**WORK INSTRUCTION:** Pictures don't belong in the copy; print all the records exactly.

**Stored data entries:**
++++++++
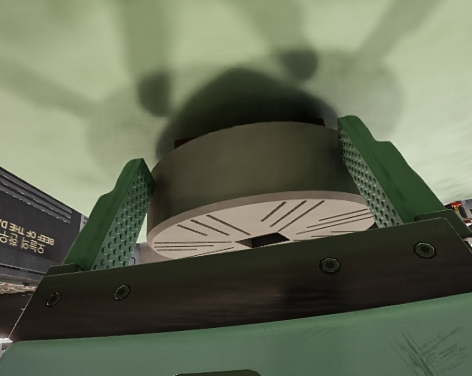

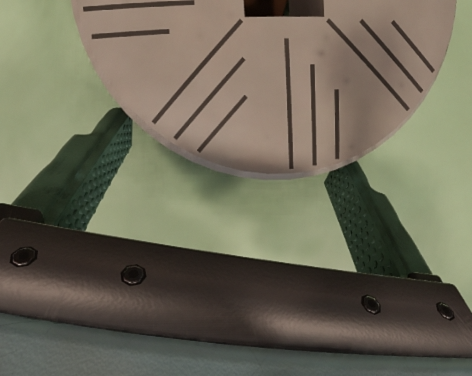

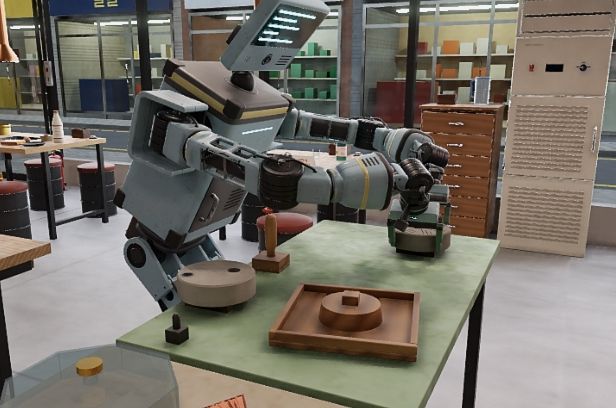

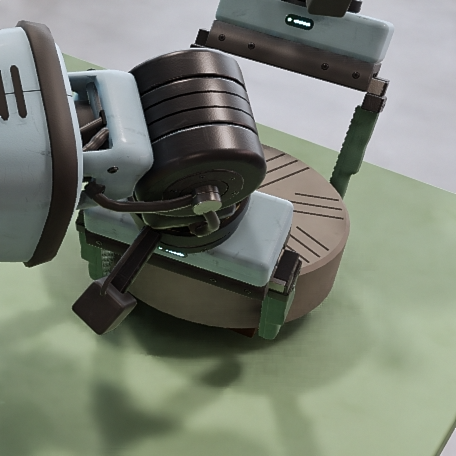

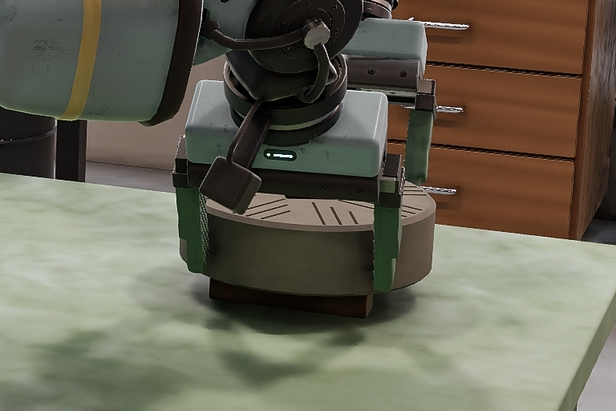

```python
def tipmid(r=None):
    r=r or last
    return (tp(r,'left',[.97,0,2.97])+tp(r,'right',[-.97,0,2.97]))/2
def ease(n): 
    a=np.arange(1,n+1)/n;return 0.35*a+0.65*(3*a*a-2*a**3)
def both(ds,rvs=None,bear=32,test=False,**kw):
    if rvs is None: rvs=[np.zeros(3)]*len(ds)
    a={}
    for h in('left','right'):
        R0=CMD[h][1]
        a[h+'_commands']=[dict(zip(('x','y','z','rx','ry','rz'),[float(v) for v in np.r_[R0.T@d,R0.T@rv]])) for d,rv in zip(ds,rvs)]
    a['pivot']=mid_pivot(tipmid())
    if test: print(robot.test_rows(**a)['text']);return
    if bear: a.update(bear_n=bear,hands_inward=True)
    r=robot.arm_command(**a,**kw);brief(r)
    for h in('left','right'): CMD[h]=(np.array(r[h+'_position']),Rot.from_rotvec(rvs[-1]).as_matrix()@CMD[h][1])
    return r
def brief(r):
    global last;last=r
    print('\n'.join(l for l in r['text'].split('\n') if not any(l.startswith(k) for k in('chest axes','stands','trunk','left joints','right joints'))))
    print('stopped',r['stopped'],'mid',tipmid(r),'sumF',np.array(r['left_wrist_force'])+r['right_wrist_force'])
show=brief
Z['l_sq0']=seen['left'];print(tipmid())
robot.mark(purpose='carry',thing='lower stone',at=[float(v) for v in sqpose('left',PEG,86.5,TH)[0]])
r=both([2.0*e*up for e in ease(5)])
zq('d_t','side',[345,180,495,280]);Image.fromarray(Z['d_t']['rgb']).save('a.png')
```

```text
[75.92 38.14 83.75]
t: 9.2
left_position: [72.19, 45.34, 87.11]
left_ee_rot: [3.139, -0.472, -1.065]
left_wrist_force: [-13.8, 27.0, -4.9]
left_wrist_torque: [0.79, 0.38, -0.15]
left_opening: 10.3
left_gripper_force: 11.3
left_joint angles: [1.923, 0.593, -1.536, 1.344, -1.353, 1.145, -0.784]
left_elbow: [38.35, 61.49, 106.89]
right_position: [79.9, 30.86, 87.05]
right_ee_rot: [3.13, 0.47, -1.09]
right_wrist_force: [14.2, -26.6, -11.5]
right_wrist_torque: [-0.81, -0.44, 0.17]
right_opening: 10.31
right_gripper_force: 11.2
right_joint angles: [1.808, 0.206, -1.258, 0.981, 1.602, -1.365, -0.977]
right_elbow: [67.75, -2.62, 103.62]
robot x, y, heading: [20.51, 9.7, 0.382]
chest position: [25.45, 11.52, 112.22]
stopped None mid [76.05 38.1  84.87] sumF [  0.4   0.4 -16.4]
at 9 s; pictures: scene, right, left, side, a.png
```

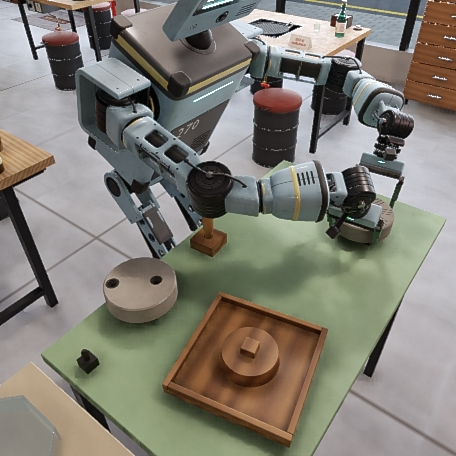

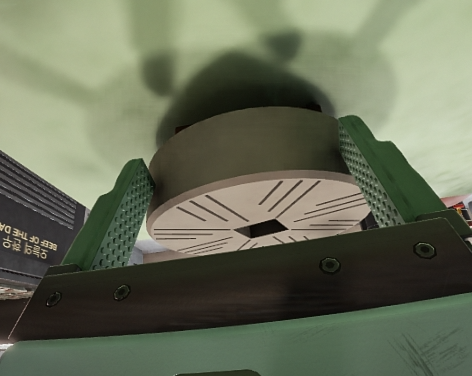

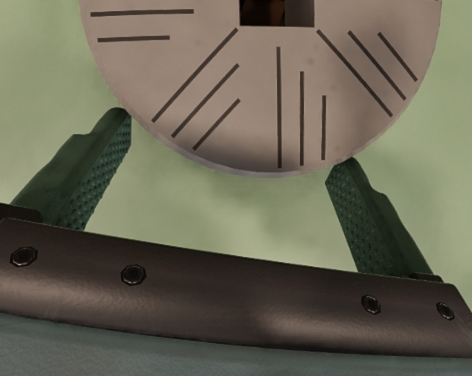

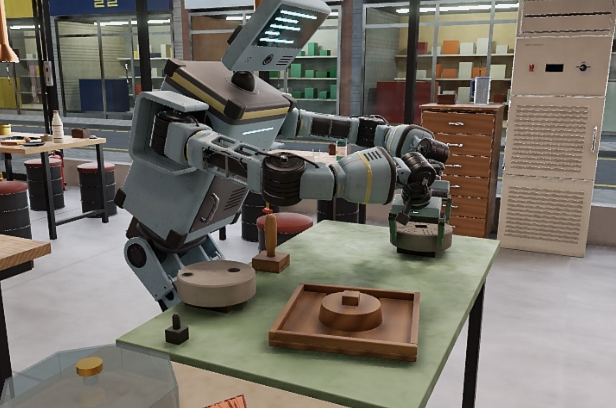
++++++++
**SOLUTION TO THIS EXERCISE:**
```python
def tipmid(r=None):
    r=r or last
    return (tp(r,'left',[.97,0,2.97])+tp(r,'right',[-.97,0,2.97]))/2
def ease(n): 
    a=np.arange(1,n+1)/n;return 0.35*a+0.65*(3*a*a-2*a**3)
def both(ds,rvs=None,bear=32,test=False,**kw):
    if rvs is None: rvs=[np.zeros(3)]*len(ds)
    a={}
    for h in('left','right'):
        R0=CMD[h][1]
        a[h+'_commands']=[dict(zip(('x','y','z','rx','ry','rz'),[float(v) for v in np.r_[R0.T@d,R0.T@rv]])) for d,rv in zip(ds,rvs)]
    a['pivot']=mid_pivot(tipmid())
    if test: print(robot.test_rows(**a)['text']);return
    if bear: a.update(bear_n=bear,hands_inward=True)
    r=robot.arm_command(**a,**kw);brief(r)
    for h in('left','right'): CMD[h]=(np.array(r[h+'_position']),Rot.from_rotvec(rvs[-1]).as_matrix()@CMD[h][1])
    return r
def brief(r):
    global last;last=r
    print('\n'.join(l for l in r['text'].split('\n') if not any(l.startswith(k) for k in('chest axes','stands','trunk','left joints','right joints'))))
    print('stopped',r['stopped'],'mid',tipmid(r),'sumF',np.array(r['left_wrist_force'])+r['right_wrist_force'])
show=brief
Z['l_sq0']=seen['left'];print(tipmid())
robot.mark(purpose='carry',thing='lower stone',at=[float(v) for v in sqpose('left',PEG,86.5,TH)[0]])
r=both([2.0*e*up for e in ease(5)])
zq('d_t','side',[345,180,495,280]);Image.fromarray(Z['d_t']['rgb']).save('a.png')
```

```text
[75.92 38.14 83.75]
t: 9.2
left_position: [72.19, 45.34, 87.11]
left_ee_rot: [3.139, -0.472, -1.065]
left_wrist_force: [-13.8, 27.0, -4.9]
left_wrist_torque: [0.79, 0.38, -0.15]
left_opening: 10.3
left_gripper_force: 11.3
left_joint angles: [1.923, 0.593, -1.536, 1.344, -1.353, 1.145, -0.784]
left_elbow: [38.35, 61.49, 106.89]
right_position: [79.9, 30.86, 87.05]
right_ee_rot: [3.13, 0.47, -1.09]
right_wrist_force: [14.2, -26.6, -11.5]
right_wrist_torque: [-0.81, -0.44, 0.17]
right_opening: 10.31
right_gripper_force: 11.2
right_joint angles: [1.808, 0.206, -1.258, 0.981, 1.602, -1.365, -0.977]
right_elbow: [67.75, -2.62, 103.62]
robot x, y, heading: [20.51, 9.7, 0.382]
chest position: [25.45, 11.52, 112.22]
stopped None mid [76.05 38.1  84.87] sumF [  0.4   0.4 -16.4]
at 9 s; pictures: scene, right, left, side, a.png
```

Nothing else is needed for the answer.